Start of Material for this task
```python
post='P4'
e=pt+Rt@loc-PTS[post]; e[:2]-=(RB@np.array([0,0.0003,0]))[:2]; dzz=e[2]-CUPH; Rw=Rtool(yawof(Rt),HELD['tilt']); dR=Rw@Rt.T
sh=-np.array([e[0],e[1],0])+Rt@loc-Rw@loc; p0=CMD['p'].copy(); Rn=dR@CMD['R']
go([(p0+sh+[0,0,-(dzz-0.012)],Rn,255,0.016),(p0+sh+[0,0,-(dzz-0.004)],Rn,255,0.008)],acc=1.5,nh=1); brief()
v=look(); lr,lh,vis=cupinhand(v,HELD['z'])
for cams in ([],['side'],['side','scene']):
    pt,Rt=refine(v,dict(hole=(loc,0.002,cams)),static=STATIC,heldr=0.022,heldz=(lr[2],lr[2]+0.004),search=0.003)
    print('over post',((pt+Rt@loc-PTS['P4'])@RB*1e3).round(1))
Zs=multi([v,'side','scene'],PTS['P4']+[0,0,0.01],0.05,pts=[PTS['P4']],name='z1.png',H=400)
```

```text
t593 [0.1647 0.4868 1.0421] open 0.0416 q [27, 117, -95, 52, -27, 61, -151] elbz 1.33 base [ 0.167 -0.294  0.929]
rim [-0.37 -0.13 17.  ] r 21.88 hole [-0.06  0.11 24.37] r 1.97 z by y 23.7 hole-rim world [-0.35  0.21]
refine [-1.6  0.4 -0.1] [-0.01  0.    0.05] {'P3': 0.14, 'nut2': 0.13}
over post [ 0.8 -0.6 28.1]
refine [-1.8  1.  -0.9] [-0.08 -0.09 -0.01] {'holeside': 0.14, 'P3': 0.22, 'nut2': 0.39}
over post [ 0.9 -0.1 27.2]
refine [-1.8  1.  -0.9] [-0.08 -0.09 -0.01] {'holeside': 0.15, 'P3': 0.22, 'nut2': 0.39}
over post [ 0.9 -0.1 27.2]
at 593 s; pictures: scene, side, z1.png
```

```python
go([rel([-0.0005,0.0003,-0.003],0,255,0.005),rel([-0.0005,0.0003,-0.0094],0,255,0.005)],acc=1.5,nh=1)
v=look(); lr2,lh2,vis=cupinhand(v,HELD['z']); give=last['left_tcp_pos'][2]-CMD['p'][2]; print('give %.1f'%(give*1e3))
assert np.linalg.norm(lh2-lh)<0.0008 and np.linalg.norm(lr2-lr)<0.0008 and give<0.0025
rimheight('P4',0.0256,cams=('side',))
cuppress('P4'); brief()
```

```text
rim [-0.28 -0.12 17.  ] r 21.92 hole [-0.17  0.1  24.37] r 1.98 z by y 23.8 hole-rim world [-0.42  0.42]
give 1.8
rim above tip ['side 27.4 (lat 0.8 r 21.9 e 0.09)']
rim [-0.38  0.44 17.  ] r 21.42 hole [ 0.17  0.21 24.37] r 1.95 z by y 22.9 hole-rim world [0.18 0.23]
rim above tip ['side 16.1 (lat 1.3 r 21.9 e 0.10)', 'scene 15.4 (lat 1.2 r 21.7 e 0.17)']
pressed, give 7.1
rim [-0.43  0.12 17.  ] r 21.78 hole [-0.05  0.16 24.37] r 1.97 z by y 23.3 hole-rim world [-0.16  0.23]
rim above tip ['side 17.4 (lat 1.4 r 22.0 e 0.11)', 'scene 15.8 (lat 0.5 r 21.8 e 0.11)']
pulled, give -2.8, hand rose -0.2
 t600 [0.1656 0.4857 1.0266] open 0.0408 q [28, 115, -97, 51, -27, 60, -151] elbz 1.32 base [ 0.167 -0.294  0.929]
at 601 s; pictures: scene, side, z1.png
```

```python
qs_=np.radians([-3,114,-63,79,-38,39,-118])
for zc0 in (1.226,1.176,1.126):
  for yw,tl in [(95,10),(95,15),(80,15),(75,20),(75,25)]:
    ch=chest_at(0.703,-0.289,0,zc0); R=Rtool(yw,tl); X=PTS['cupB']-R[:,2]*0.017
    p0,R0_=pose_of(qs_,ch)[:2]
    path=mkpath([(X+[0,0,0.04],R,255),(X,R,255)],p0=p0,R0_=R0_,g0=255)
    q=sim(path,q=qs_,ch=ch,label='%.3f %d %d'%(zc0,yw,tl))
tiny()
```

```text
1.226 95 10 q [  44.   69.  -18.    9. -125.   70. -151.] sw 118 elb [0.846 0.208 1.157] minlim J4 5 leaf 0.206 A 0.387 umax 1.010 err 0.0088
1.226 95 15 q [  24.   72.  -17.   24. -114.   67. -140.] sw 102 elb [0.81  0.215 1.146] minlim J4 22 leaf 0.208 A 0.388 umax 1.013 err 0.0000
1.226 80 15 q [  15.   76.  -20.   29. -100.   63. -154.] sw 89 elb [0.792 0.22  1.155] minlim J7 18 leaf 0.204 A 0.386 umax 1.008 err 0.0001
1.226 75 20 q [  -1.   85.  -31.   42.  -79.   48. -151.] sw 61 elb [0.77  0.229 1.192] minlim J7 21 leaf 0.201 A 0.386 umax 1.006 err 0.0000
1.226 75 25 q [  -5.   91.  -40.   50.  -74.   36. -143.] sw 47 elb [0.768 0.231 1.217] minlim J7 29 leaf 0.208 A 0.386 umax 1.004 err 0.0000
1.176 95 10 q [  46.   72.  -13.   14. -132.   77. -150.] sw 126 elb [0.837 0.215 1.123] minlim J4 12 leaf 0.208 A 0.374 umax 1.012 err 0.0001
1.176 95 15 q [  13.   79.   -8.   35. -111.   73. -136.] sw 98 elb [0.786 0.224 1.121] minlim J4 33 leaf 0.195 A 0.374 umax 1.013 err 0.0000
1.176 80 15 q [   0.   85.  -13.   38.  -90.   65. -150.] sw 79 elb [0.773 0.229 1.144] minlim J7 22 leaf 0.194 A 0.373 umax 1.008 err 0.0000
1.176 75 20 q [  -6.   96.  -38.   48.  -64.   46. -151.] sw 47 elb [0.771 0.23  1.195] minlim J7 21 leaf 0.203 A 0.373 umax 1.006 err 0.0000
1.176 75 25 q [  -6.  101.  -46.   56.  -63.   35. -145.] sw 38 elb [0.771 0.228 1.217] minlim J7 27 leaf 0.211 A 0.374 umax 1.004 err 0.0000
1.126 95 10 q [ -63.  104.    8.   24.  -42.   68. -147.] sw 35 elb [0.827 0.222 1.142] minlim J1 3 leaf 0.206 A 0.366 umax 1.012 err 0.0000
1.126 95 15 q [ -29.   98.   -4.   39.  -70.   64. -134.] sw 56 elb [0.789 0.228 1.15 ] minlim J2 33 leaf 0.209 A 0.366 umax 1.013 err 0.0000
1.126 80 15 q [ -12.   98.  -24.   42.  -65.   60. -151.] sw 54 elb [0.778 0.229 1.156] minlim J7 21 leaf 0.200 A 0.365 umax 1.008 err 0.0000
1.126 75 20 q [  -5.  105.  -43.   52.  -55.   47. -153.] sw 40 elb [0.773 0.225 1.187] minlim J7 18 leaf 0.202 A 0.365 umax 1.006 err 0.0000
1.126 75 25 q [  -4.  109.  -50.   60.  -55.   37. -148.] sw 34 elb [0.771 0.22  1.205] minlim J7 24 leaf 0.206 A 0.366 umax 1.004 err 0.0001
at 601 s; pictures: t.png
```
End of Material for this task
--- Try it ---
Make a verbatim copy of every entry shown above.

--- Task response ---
```python
post='P4'
e=pt+Rt@loc-PTS[post]; e[:2]-=(RB@np.array([0,0.0003,0]))[:2]; dzz=e[2]-CUPH; Rw=Rtool(yawof(Rt),HELD['tilt']); dR=Rw@Rt.T
sh=-np.array([e[0],e[1],0])+Rt@loc-Rw@loc; p0=CMD['p'].copy(); Rn=dR@CMD['R']
go([(p0+sh+[0,0,-(dzz-0.012)],Rn,255,0.016),(p0+sh+[0,0,-(dzz-0.004)],Rn,255,0.008)],acc=1.5,nh=1); brief()
v=look(); lr,lh,vis=cupinhand(v,HELD['z'])
for cams in ([],['side'],['side','scene']):
    pt,Rt=refine(v,dict(hole=(loc,0.002,cams)),static=STATIC,heldr=0.022,heldz=(lr[2],lr[2]+0.004),search=0.003)
    print('over post',((pt+Rt@loc-PTS['P4'])@RB*1e3).round(1))
Zs=multi([v,'side','scene'],PTS['P4']+[0,0,0.01],0.05,pts=[PTS['P4']],name='z1.png',H=400)
```

```text
t593 [0.1647 0.4868 1.0421] open 0.0416 q [27, 117, -95, 52, -27, 61, -151] elbz 1.33 base [ 0.167 -0.294  0.929]
rim [-0.37 -0.13 17.  ] r 21.88 hole [-0.06  0.11 24.37] r 1.97 z by y 23.7 hole-rim world [-0.35  0.21]
refine [-1.6  0.4 -0.1] [-0.01  0.    0.05] {'P3': 0.14, 'nut2': 0.13}
over post [ 0.8 -0.6 28.1]
refine [-1.8  1.  -0.9] [-0.08 -0.09 -0.01] {'holeside': 0.14, 'P3': 0.22, 'nut2': 0.39}
over post [ 0.9 -0.1 27.2]
refine [-1.8  1.  -0.9] [-0.08 -0.09 -0.01] {'holeside': 0.15, 'P3': 0.22, 'nut2': 0.39}
over post [ 0.9 -0.1 27.2]
at 593 s; pictures: scene, side, z1.png
```

```python
go([rel([-0.0005,0.0003,-0.003],0,255,0.005),rel([-0.0005,0.0003,-0.0094],0,255,0.005)],acc=1.5,nh=1)
v=look(); lr2,lh2,vis=cupinhand(v,HELD['z']); give=last['left_tcp_pos'][2]-CMD['p'][2]; print('give %.1f'%(give*1e3))
assert np.linalg.norm(lh2-lh)<0.0008 and np.linalg.norm(lr2-lr)<0.0008 and give<0.0025
rimheight('P4',0.0256,cams=('side',))
cuppress('P4'); brief()
```

```text
rim [-0.28 -0.12 17.  ] r 21.92 hole [-0.17  0.1  24.37] r 1.98 z by y 23.8 hole-rim world [-0.42  0.42]
give 1.8
rim above tip ['side 27.4 (lat 0.8 r 21.9 e 0.09)']
rim [-0.38  0.44 17.  ] r 21.42 hole [ 0.17  0.21 24.37] r 1.95 z by y 22.9 hole-rim world [0.18 0.23]
rim above tip ['side 16.1 (lat 1.3 r 21.9 e 0.10)', 'scene 15.4 (lat 1.2 r 21.7 e 0.17)']
pressed, give 7.1
rim [-0.43  0.12 17.  ] r 21.78 hole [-0.05  0.16 24.37] r 1.97 z by y 23.3 hole-rim world [-0.16  0.23]
rim above tip ['side 17.4 (lat 1.4 r 22.0 e 0.11)', 'scene 15.8 (lat 0.5 r 21.8 e 0.11)']
pulled, give -2.8, hand rose -0.2
 t600 [0.1656 0.4857 1.0266] open 0.0408 q [28, 115, -97, 51, -27, 60, -151] elbz 1.32 base [ 0.167 -0.294  0.929]
at 601 s; pictures: scene, side, z1.png
```

```python
qs_=np.radians([-3,114,-63,79,-38,39,-118])
for zc0 in (1.226,1.176,1.126):
  for yw,tl in [(95,10),(95,15),(80,15),(75,20),(75,25)]:
    ch=chest_at(0.703,-0.289,0,zc0); R=Rtool(yw,tl); X=PTS['cupB']-R[:,2]*0.017
    p0,R0_=pose_of(qs_,ch)[:2]
    path=mkpath([(X+[0,0,0.04],R,255),(X,R,255)],p0=p0,R0_=R0_,g0=255)
    q=sim(path,q=qs_,ch=ch,label='%.3f %d %d'%(zc0,yw,tl))
tiny()
```

```text
1.226 95 10 q [  44.   69.  -18.    9. -125.   70. -151.] sw 118 elb [0.846 0.208 1.157] minlim J4 5 leaf 0.206 A 0.387 umax 1.010 err 0.0088
1.226 95 15 q [  24.   72.  -17.   24. -114.   67. -140.] sw 102 elb [0.81  0.215 1.146] minlim J4 22 leaf 0.208 A 0.388 umax 1.013 err 0.0000
1.226 80 15 q [  15.   76.  -20.   29. -100.   63. -154.] sw 89 elb [0.792 0.22  1.155] minlim J7 18 leaf 0.204 A 0.386 umax 1.008 err 0.0001
1.226 75 20 q [  -1.   85.  -31.   42.  -79.   48. -151.] sw 61 elb [0.77  0.229 1.192] minlim J7 21 leaf 0.201 A 0.386 umax 1.006 err 0.0000
1.226 75 25 q [  -5.   91.  -40.   50.  -74.   36. -143.] sw 47 elb [0.768 0.231 1.217] minlim J7 29 leaf 0.208 A 0.386 umax 1.004 err 0.0000
1.176 95 10 q [  46.   72.  -13.   14. -132.   77. -150.] sw 126 elb [0.837 0.215 1.123] minlim J4 12 leaf 0.208 A 0.374 umax 1.012 err 0.0001
1.176 95 15 q [  13.   79.   -8.   35. -111.   73. -136.] sw 98 elb [0.786 0.224 1.121] minlim J4 33 leaf 0.195 A 0.374 umax 1.013 err 0.0000
1.176 80 15 q [   0.   85.  -13.   38.  -90.   65. -150.] sw 79 elb [0.773 0.229 1.144] minlim J7 22 leaf 0.194 A 0.373 umax 1.008 err 0.0000
1.176 75 20 q [  -6.   96.  -38.   48.  -64.   46. -151.] sw 47 elb [0.771 0.23  1.195] minlim J7 21 leaf 0.203 A 0.373 umax 1.006 err 0.0000
1.176 75 25 q [  -6.  101.  -46.   56.  -63.   35. -145.] sw 38 elb [0.771 0.228 1.217] minlim J7 27 leaf 0.211 A 0.374 umax 1.004 err 0.0000
1.126 95 10 q [ -63.  104.    8.   24.  -42.   68. -147.] sw 35 elb [0.827 0.222 1.142] minlim J1 3 leaf 0.206 A 0.366 umax 1.012 err 0.0000
1.126 95 15 q [ -29.   98.   -4.   39.  -70.   64. -134.] sw 56 elb [0.789 0.228 1.15 ] minlim J2 33 leaf 0.209 A 0.366 umax 1.013 err 0.0000
1.126 80 15 q [ -12.   98.  -24.   42.  -65.   60. -151.] sw 54 elb [0.778 0.229 1.156] minlim J7 21 leaf 0.200 A 0.365 umax 1.008 err 0.0000
1.126 75 20 q [  -5.  105.  -43.   52.  -55.   47. -153.] sw 40 elb [0.773 0.225 1.187] minlim J7 18 leaf 0.202 A 0.365 umax 1.006 err 0.0000
1.126 75 25 q [  -4.  109.  -50.   60.  -55.   37. -148.] sw 34 elb [0.771 0.22  1.205] minlim J7 24 leaf 0.206 A 0.366 umax 1.004 err 0.0001
at 601 s; pictures: t.png
```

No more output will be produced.